1. Anchor Count Calculation:

For a warehouse with significant obstacles, use ~300 m² per anchor (more conservative than open office): - Total area: 50,000 m² - Anchors needed: 50,000 / 300 = 167 anchors (minimum) - Add 20% redundancy for coverage gaps: 167 × 1.2 = 200 anchors

Alternative calculation by spacing: - Typical anchor spacing for warehouses: 15-20m - Grid: 200m / 15m = 14 rows, 250m / 15m = 17 columns - Total: 14 × 17 = 238 anchors - Recommendation: 200-240 anchors

2. TWR vs TDoA Decision:

Choose TDoA for the following reasons:

Factor TWR TDoA Winner
Number of tags 700 total 700 total TDoA (scales better)
Tag power High (active ranging) Low (blink only) TDoA
Infrastructure Simpler Requires sync TWR
Update rate Limited by exchanges High (100+ Hz possible) TDoA
Cost per tag $75 (active) $25 (passive) TDoA

With 700 tags and 5+ Hz requirement, TDoA is clearly superior. Tag cost savings alone: (700 × $50 savings) = $35,000.

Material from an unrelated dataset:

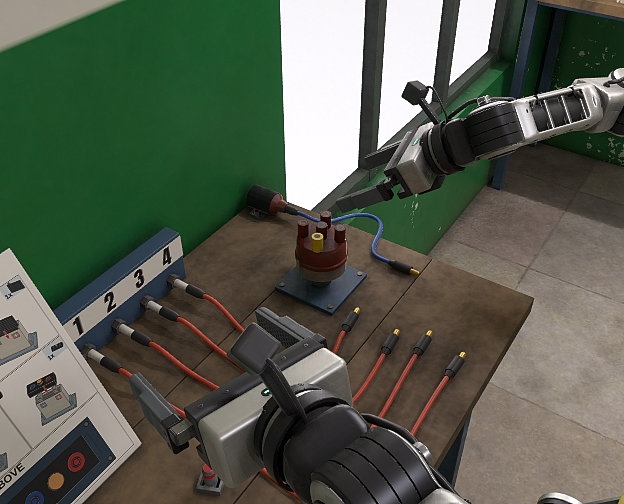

3. Infrastructure Cost Estimate:

Anchors: 200 × $300 = $60,000

Tags:

  • 500 active forklift tags @ $75 = $37,500
  • 200 passive cart tags @ $25 = $5,000
  • Total tags: $42,500

Infrastructure:

  • Network switches for anchor backhaul (20 switches × 24 ports): $10,000
  • Ethernet cabling (200 drops × $100): $20,000
  • UWB positioning server/software: $30,000
  • Installation labor (assume $50k for 50,000 m²): $50,000

Total Project Cost: $212,500 (~$4.25 per m²)

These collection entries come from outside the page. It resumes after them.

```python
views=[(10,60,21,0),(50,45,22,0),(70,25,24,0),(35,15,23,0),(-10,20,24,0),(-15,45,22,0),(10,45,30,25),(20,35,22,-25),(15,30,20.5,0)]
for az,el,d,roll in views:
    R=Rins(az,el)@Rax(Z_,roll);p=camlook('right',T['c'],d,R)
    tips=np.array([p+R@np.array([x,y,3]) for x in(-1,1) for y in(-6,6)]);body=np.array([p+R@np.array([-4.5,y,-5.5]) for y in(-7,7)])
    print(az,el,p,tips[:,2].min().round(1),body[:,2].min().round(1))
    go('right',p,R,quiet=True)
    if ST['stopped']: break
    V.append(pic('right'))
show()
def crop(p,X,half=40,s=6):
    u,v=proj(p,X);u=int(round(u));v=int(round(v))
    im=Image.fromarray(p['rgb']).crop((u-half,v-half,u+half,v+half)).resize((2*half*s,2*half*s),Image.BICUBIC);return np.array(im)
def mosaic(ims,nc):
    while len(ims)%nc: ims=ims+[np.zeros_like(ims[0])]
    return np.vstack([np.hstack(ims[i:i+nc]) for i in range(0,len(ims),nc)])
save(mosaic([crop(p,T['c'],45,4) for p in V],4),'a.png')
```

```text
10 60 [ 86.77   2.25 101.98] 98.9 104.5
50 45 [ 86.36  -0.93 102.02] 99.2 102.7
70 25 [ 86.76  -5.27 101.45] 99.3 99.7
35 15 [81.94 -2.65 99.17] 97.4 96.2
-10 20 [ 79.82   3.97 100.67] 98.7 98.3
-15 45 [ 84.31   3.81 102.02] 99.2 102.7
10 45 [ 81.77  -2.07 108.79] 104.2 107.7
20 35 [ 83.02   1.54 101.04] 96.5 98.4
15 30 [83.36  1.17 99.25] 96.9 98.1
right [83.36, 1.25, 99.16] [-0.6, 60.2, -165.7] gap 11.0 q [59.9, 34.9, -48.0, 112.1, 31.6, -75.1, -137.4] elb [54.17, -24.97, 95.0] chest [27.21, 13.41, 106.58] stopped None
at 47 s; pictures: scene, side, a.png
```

4. Anchor Placement Strategy:

Height: Mount at 8-10m (below 12m ceiling) - Reason: Clear line-of-sight over most obstacles - Avoids interference from forklifts and inventory at ground level - Still accessible for maintenance

Distribution:

  • Grid pattern: 15m × 15m spacing
  • Align with building structure (columns, roof supports)
  • Avoid placement directly above tall shelving
  • Higher density near loading docks and high-activity zones

Coverage zones:

  • Ensure every location sees minimum 4 anchors
  • Use simulation software to model coverage
  • Identify dead zones, add anchors as needed

5. Metal Shelving Challenges and Mitigation:

Challenges:

  • Multipath: Reflections off metal create ghost signals
  • Attenuation: Metal blocks UWB signals
  • NLOS: Non-line-of-sight when shelving blocks direct path

Mitigation Strategies:

  1. Anchor height: Mounting high reduces shelving blockage
  2. Redundancy: 200+ anchors ensure multiple paths
  3. NLOS detection: Algorithms detect and reject bad ranging measurements
  4. Kalman filtering: Smooth position estimates, reduce jitter
  5. Zone-based: Accept lower accuracy (1-2m) in dense shelving areas
  6. Hybrid approach: Combine UWB with wheel odometry on forklifts

Expected performance:

  • Open areas (loading docks): 30 cm accuracy
  • Normal aisles: 50 cm accuracy
  • Dense shelving: 1-2 m accuracy (still acceptable for most use cases)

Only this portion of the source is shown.